Thanks @gregorbg for your review. I agree with all your points except previous_stakeholder_id which I didn't completely understand, or rather I couldn't find any good use-case where that can be helpful. I might have understood it wrongly, but I feel not having it can make the design simple and straight forward. What do you think?

So finally there are mainly 4 tables for tables:

  1. tickets
  2. ticket_comments
  3. ticket_logs
  4. ticket_stakeholders
    Apart from above 4 there will be one table for each ticket type like tickets_edit_person_name, tickets_anonymize_profile, etc.

The 4 main tables' structure will be as follows (since there is no major change from the previous schema diagram (other than adding new table ticket_logs and few new columns), I'm writing it down now):

  1. tickets
    • id (int)
    • name (string)
    • type (enum)
    • created_by (ticket_stakeholder)
  2. ticket_comments
    • id (int)
    • ticket_id (tickets)
    • comment (string)
    • comment_by_stakeholder_id (ticket_stakeholder) - the stakeholder can either be the user directly or can be a user_group like WRT, WST, etc.
    • comment_by_user_id (users) - the comment can be sent only by logged in user, so this field will store the user ID
  3. ticket_logs
    • id (int)
    • ticket_id (tickets)
    • log (string)
  4. ticket_stakeholders
    • id (int)
    • ticket_id (tickets)
    • stakeholder_id (int) - user ID or user_group ID
    • stakeholder_type (enum) - user or user_group
    • connection (enum) - initially only 'assigned' and 'cc', later maybe we can add new types of connections if needed
    • is_active (bool) - whether the stakeholder is still relevant to the ticket

Do you agree with this design? If so, can we consider this as final design? If yes, I can share my action plan next.

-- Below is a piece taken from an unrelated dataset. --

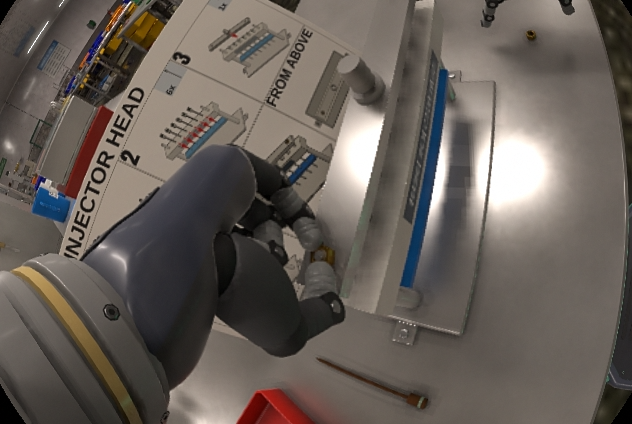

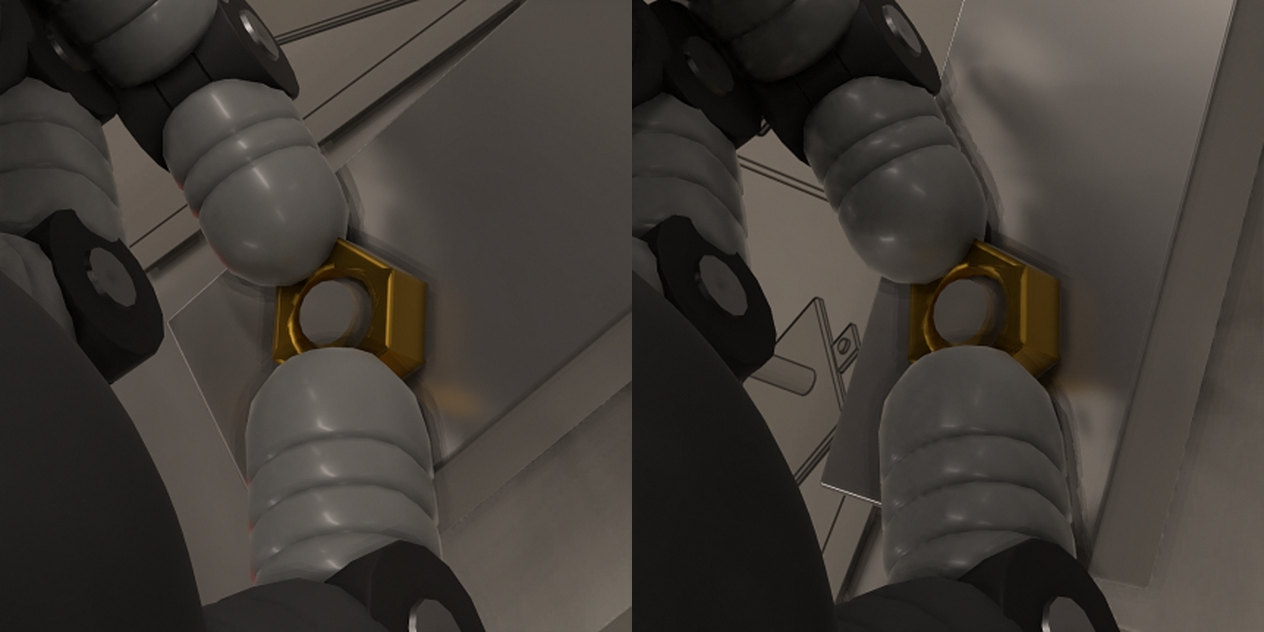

Screenshot 2024-10-25 at 6 44 30 PM

Added the architecture diagram for easy review.

Thank you! Please turn around the arrow between tickets and anonymizations. In other words, the "general" ticket should be the one that points to its metadata, just the same way that groups currently point to their metadata. Otherwise LGTM :)

Thanks @gregorbg, I'm attaching the updated diagram. My plan is to start with tickets for edit_person, so have added table for that:

Screenshot 2024-10-25 at 10 57 37 PM

I'm planning to do this in different phases and in the first phase, I'm targeting to build an MVP which won't harm WRT in any way (like I won't give any extra work for WRT with this change)

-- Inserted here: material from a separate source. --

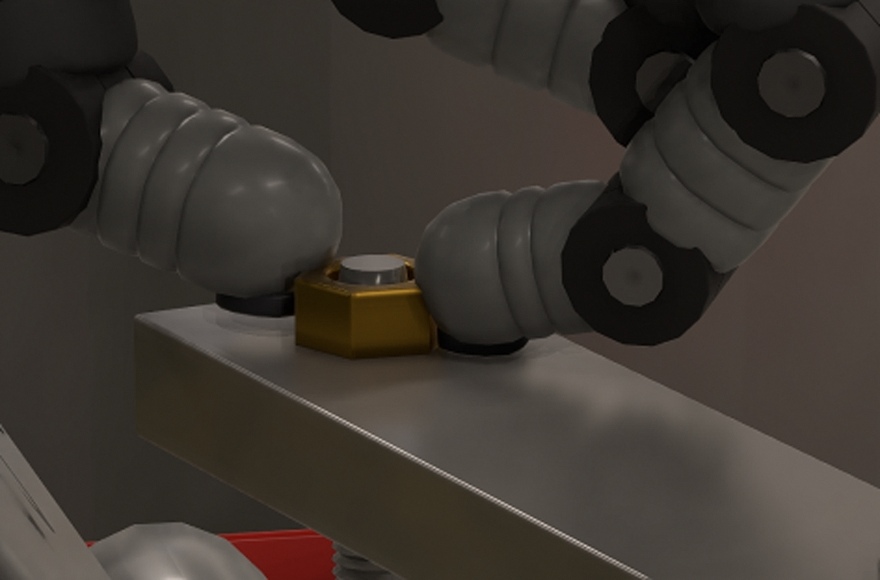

Also, in the first phase, I'll be skipping ticket_comments, I'll be doing it in phase 2.

The structure of tickets page will be something like:

Screenshot 2024-10-25 at 11 04 54 PM

Except ticket playground, everything should be straightforward. By ticket playground I mean the area where the stakeholders can do some action. There can be cases where the playground can be empty as well. For example, in case of 'edit person tickets', for WRT members, the playground will have the form to make the change and the changes requested, while if the requester opens the ticket page, they won't have any playground so that area will be empty.

User journey:

  1. User requests for editing their profile details using contact form
  2. In the backend, along with sending the usual email, a ticket will also be created.
  3. In the mail that is sent, we will have a line like "you can edit the details using this link" and the link will be of the ticket page.
  4. In the ticket page, the playground for WRT will be having two components: first component to show what are the changes requested, and second component to show the form where they can make the change there itself.
  5. Once the WRT makes the change, the ticket will get closed.

(Passively, whenever some action is made in tickets, a log entry will also be created)

There are many more features that is related to tickets which are not covered in phase 1, some of them are:

  1. When a ticket is created, "ticket created" email will be sent, similarly "ticket closed" email will be sent when query is resolved.
  2. A listing page will be there where WRT can see open tickets. Similarly users will also have a page where they can see their tickets.
  3. Currently the ticket page has the contact form, but it will be replaced with proper one-button click actions making it more comfortable for WRT.
  4. There will be option to add new stakeholders and maybe even remove stakeholders.